2.2 The events that have the greatest economic consequences.
# top 20 for damages
print(xtable(as.data.frame(StormSummary3)[1:20, ], digits=0, auto = TRUE, caption='Top 20 events for economic damages'),type='html')
## Warning in formatC(x = c(5661968450, 2607872800, 414953270, 5000,
## 3025954473, : NAs introduced by coercion to integer range
| EVTYPE | PropDam | PropDam_AVG | CropDam | CropDam_AVG | TotalDamages | TotalDamages_AVG | |
|---|---|---|---|---|---|---|---|
| 1 | FLOOD | 144657709807 | 5711826 | NA | 223563 | 150319678257 | 150319678257 |
| 2 | HURRICANE/TYPHOON | 69305840000 | 787566364 | NA | 29634918 | 71913712800 | 71913712800 |
| 3 | TORNADO | 56947380617 | 938920 | 414953270 | 6842 | 57362333887 | 57362333887 |
| 4 | STORM SURGE | 43323536000 | 165990559 | 5000 | 19 | 43323541000 | 43323541000 |
| 5 | HAIL | 15735267513 | 54511 | NA | 10483 | 18761221986 | 18761221986 |
| 6 | FLASH FLOOD | 16822673979 | 309941 | 1421317100 | 26186 | 18243991079 | 18243991079 |
| 7 | DROUGHT | 1046106000 | 420461 | NA | 5615983 | 15018672000 | 15018672000 |
| 8 | HURRICANE | 11868319010 | 68208730 | NA | 15758103 | 14610229010 | 14610229010 |
| 9 | RIVER FLOOD | 5118945500 | 29589280 | NA | 29072017 | 10148404500 | 10148404500 |
| 10 | ICE STORM | 3944927860 | 1966564 | NA | 2503546 | 8967041360 | 8967041360 |
| 11 | TROPICAL STORM | 7703890550 | 11165059 | 678346000 | 983110 | 8382236550 | 8382236550 |
| 12 | WINTER STORM | 6688497251 | 585017 | 26944000 | 2357 | 6715441251 | 6715441251 |
| 13 | HIGH WIND | 5270046260 | 260738 | 638571300 | 31594 | 5908617560 | 5908617560 |
| 14 | WILDFIRE | 4765114000 | 1725865 | 295472800 | 107017 | 5060586800 | 5060586800 |
| 15 | TSTM WIND | 4484928495 | 20392 | 554007350 | 2519 | 5038935845 | 5038935845 |
| 16 | STORM SURGE/TIDE | 4641188000 | 31359378 | 850000 | 5743 | 4642038000 | 4642038000 |
| 17 | THUNDERSTORM WIND | 3483122472 | 42187 | 414843050 | 5025 | 3897965522 | 3897965522 |
| 18 | HURRICANE OPAL | 3172846000 | 352538444 | 19000000 | 2111111 | 3191846000 | 3191846000 |
| 19 | WILD/FOREST FIRE | 3001829500 | 2060281 | 106796830 | 73299 | 3108626330 | 3108626330 |
| 20 | HEAVY RAIN/SEVERE WEATHER | 2500000000 | 1250000000 | 0 | 0 | 2500000000 | 2500000000 |
# modification for the graph label
levels(StormSummary3$EVTYPE) <- gsub(" ", "\n",levels(StormSummary3$EVTYPE))
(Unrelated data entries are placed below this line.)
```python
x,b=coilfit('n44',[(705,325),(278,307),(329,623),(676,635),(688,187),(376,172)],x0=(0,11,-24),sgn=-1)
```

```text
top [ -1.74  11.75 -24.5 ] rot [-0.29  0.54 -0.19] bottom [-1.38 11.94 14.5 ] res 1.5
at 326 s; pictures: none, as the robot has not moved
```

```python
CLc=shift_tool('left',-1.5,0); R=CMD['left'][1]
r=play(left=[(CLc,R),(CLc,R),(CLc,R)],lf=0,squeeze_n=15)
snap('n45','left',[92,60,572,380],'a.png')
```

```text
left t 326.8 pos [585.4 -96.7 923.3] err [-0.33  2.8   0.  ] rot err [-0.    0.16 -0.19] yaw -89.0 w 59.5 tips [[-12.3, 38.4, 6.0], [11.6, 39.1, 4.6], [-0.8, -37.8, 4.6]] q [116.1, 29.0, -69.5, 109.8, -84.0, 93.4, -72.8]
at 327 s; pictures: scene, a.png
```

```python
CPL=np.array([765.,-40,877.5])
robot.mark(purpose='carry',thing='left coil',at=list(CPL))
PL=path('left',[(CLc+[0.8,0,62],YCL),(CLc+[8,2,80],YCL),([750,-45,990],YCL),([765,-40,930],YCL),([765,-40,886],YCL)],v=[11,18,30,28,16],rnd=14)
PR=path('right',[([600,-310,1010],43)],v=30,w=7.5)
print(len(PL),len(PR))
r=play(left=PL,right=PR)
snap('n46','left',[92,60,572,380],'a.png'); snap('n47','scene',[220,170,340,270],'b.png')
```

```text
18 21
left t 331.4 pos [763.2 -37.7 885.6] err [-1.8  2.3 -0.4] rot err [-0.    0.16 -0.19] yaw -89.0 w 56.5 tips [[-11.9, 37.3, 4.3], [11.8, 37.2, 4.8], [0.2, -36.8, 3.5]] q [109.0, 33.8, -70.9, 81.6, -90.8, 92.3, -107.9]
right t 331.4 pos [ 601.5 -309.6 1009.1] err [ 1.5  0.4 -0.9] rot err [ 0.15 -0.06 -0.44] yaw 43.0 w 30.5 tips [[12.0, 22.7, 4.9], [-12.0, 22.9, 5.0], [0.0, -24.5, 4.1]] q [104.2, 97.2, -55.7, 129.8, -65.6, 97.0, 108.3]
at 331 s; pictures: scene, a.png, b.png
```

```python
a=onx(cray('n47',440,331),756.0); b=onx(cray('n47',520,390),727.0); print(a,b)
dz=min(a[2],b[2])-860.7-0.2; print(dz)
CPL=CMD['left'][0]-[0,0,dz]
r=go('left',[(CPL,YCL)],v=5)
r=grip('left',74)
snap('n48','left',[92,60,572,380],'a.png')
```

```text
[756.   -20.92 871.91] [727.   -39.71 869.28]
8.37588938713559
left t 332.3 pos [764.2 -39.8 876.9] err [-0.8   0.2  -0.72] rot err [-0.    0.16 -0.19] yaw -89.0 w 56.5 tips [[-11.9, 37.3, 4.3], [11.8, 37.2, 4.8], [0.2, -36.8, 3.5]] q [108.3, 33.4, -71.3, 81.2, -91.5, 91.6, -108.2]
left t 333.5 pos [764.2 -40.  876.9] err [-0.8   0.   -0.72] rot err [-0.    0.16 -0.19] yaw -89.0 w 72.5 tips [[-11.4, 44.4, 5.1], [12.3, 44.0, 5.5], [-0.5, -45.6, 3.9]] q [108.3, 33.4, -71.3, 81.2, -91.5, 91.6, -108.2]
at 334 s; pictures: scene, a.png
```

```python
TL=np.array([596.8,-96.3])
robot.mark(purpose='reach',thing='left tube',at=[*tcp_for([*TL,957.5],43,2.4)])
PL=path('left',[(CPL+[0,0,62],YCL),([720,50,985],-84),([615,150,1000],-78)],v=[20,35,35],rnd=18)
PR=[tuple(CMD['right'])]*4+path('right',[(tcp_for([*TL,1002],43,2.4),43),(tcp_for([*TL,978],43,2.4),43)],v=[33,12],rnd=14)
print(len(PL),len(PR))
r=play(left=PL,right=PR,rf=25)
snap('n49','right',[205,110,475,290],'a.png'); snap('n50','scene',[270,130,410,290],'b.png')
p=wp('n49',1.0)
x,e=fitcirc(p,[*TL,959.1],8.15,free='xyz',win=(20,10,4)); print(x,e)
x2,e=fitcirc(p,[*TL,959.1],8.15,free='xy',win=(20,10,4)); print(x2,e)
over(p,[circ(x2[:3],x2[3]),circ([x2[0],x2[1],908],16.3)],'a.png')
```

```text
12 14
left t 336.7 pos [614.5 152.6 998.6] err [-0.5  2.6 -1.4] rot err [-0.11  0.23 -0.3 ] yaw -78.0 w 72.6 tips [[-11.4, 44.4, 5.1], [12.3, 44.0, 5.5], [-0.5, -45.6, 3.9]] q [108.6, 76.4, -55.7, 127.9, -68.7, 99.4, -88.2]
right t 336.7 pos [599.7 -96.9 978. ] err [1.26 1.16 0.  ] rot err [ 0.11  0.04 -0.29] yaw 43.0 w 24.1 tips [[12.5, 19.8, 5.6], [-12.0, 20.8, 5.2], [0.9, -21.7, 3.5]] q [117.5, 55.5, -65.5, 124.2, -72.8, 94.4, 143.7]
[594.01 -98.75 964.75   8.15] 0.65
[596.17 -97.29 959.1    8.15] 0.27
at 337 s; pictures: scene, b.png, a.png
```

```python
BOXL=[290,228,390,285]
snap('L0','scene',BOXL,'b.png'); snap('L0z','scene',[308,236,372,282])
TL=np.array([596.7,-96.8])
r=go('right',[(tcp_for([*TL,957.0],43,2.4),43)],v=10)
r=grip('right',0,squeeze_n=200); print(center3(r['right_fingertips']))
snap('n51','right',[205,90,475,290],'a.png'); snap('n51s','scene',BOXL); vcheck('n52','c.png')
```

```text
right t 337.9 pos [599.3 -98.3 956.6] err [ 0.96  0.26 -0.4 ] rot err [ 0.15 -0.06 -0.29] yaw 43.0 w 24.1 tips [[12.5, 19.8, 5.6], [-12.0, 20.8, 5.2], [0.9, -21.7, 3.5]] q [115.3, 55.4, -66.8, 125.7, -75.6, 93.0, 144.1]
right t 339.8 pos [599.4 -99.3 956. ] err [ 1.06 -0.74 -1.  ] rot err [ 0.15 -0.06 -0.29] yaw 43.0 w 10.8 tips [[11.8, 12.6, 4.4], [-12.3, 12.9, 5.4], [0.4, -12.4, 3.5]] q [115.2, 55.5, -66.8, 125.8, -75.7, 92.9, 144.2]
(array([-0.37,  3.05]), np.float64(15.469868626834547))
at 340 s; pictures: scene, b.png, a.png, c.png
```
# desc order for the graph
StormSummary3$EVTYPE <- factor(StormSummary3$EVTYPE, levels = StormSummary3$EVTYPE[order(StormSummary3$TotalDamages, decreasing=TRUE)])
# graph with damages per event
h <- ggplot(head(as.data.frame(StormSummary3),n=8), aes(EVTYPE, TotalDamages/1000000000))
h+geom_bar(stat='identity')+labs(title="Top weather events for damages (billions of dollars)", x="Event",y="Total Damages (billions of dollars)")
Based on the data, FLOOD have the greatest economic consequences.